Armen Mulkidjanian says that the goal of the study was set by Prof. Skulachev.

‘Prof. Skulachev asked our group in Germany to tackle these puzzles,’ says Armen Mulkidjanian. ‘Most of the work was carried out by the post-graduate students and the employees of the Moscow University, who worked in Russia and in Germany, so that their contribution was decisive. As to the research, we have developed an experimental system to investigate quantitatively the oxidation of the cardiolipin membranes and the ability of various antioxidants to prevent it. It turned out that the SkQ-ions and the molecules of coenzyme Q protected the cardiolipin membranes from oxidation equally well, whereas vitamin E performed much worse’.

To understand why cardiolipin molecules are the main target of the ROS, the researchers compared the experimental data with their previous results and the structures of respiratory enzymes. A fraction of cardiolipin molecules is occluded within respiratory protein complexes, just those that generate ROS. ‘These molecules should be the first to be oxidized,’ Mulkidjanian says.

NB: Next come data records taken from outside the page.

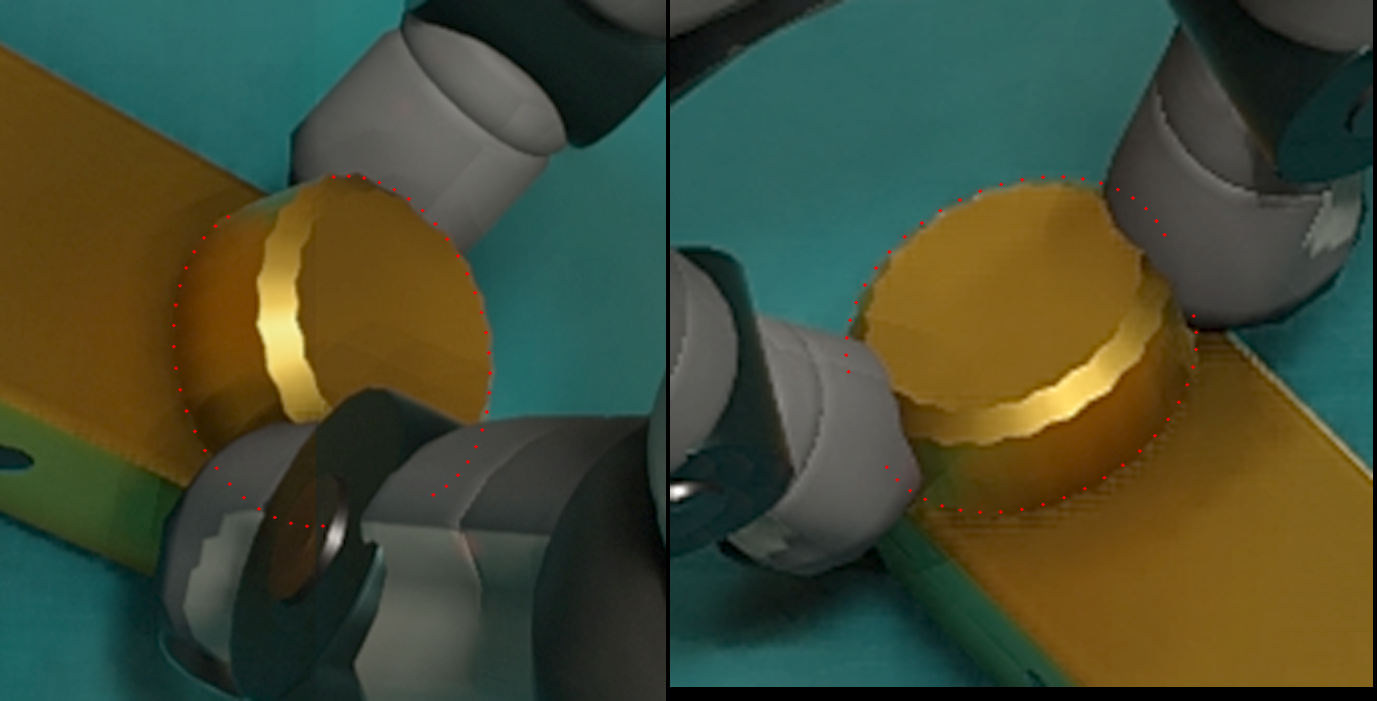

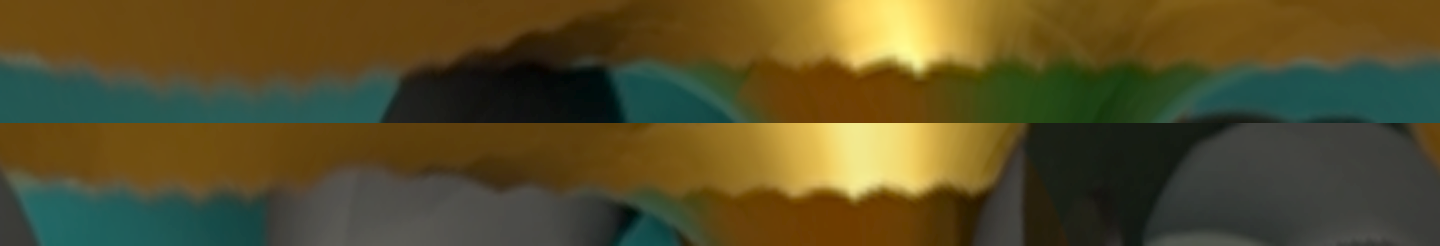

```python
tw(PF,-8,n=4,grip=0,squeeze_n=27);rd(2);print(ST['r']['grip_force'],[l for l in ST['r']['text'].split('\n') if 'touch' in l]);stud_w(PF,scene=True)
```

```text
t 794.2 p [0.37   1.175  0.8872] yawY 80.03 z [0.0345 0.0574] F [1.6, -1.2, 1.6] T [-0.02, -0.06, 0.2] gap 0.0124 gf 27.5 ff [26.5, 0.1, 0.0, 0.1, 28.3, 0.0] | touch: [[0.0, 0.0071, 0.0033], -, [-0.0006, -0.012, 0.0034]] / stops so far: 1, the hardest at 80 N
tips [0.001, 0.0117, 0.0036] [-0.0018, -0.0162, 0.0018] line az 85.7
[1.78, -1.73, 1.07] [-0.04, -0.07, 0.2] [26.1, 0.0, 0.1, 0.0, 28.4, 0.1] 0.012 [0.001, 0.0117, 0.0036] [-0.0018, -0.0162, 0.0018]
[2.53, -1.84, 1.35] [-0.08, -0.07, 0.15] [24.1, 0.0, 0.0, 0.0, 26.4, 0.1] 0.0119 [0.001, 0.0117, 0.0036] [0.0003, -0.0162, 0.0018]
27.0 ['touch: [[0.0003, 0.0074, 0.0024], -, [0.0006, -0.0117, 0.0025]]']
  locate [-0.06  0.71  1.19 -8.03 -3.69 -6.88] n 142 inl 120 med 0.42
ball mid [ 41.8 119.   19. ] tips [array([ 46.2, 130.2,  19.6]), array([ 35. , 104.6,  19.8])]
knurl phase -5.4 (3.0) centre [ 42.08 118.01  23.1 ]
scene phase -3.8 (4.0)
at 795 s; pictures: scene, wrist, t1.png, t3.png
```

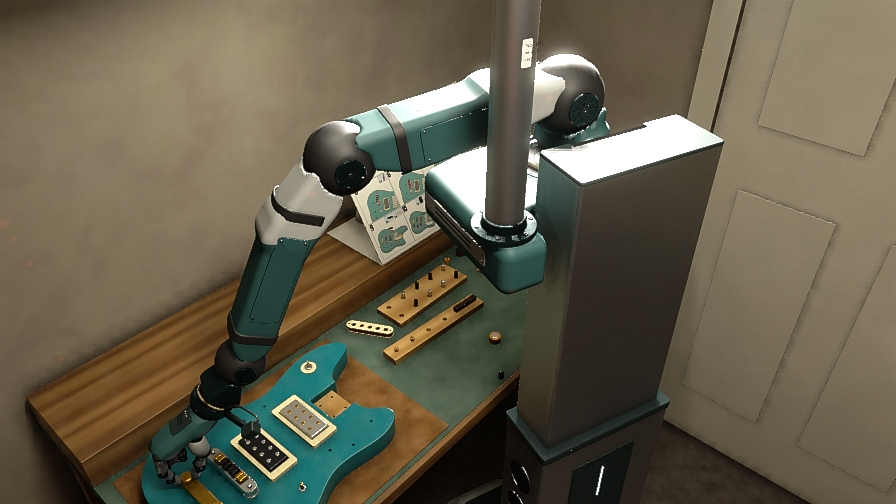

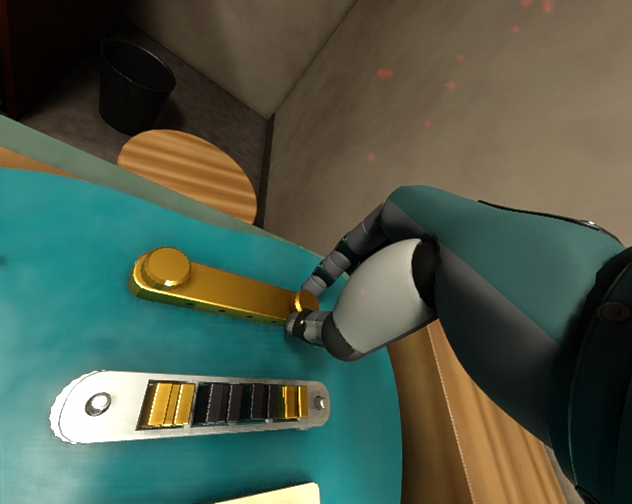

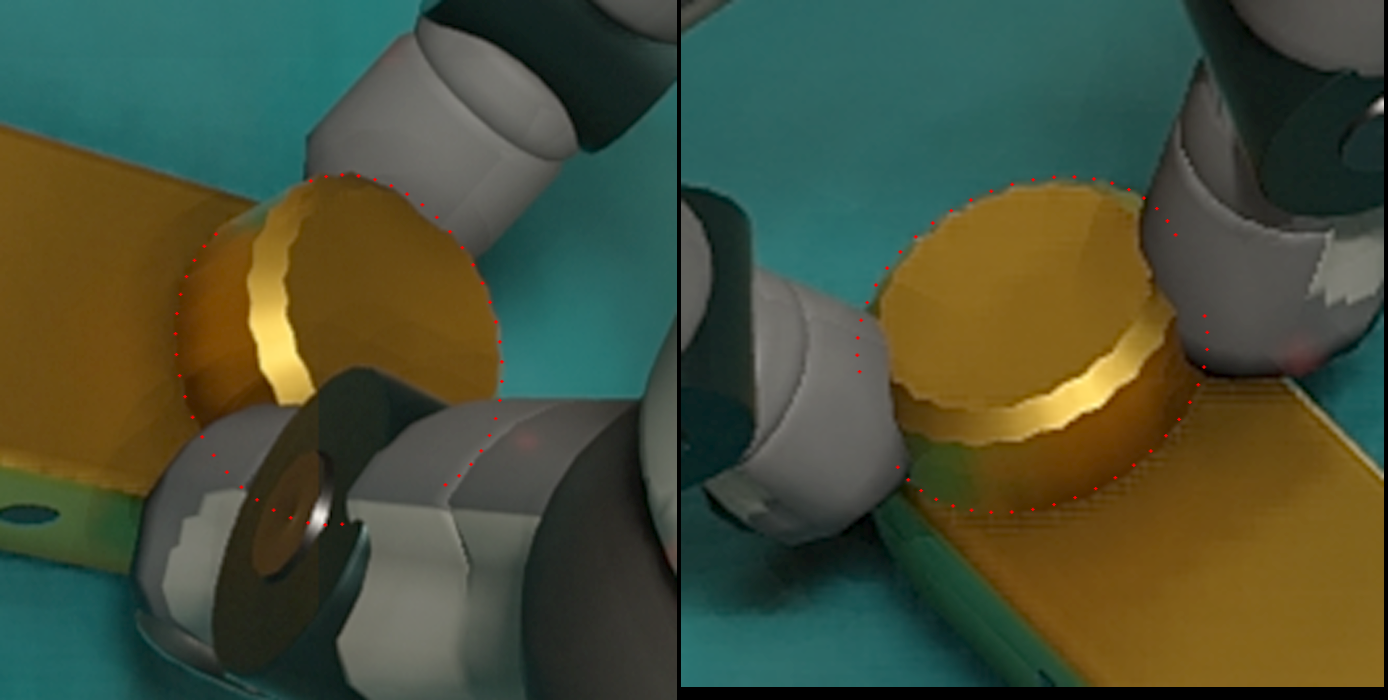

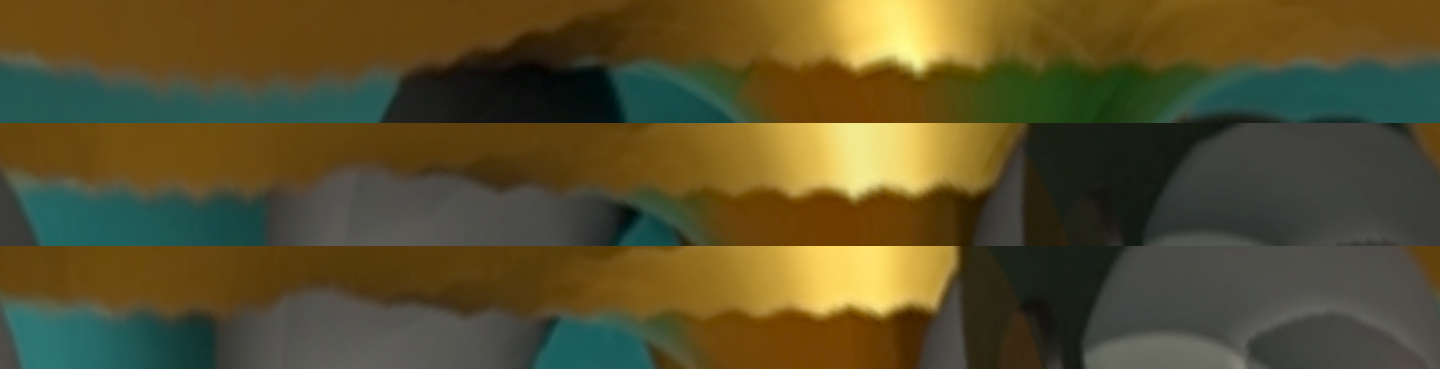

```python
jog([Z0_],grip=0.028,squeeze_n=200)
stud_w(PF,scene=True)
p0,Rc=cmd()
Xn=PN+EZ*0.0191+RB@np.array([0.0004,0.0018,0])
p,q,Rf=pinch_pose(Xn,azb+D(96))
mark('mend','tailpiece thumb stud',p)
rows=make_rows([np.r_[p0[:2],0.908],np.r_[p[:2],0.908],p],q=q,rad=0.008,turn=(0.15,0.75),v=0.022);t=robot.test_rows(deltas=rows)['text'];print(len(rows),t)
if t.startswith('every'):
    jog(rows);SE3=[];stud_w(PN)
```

The bulky, water-insoluble molecule of coenzyme Q cannot get to these “hidden” cardiolipin molecules, as opposed to small, agile molecules of artificial antioxidants, which, as shown in the study, are capable of protecting cardiolipin molecules from oxidation by accessing them both from the membrane and from the aqueous phase.

“The essence of our work is that we have proposed a mechanism that explains how very low doses of mitochondria-targeted antioxidants could provide a distinct therapeutic effect, even being applied over large amounts of natural antioxidants, which were ineffective in this case. The mechanism should be valid for the whole class of similar drugs. We hope that our findings would help to develop new drugs,’ says Armen Mulkidjanian.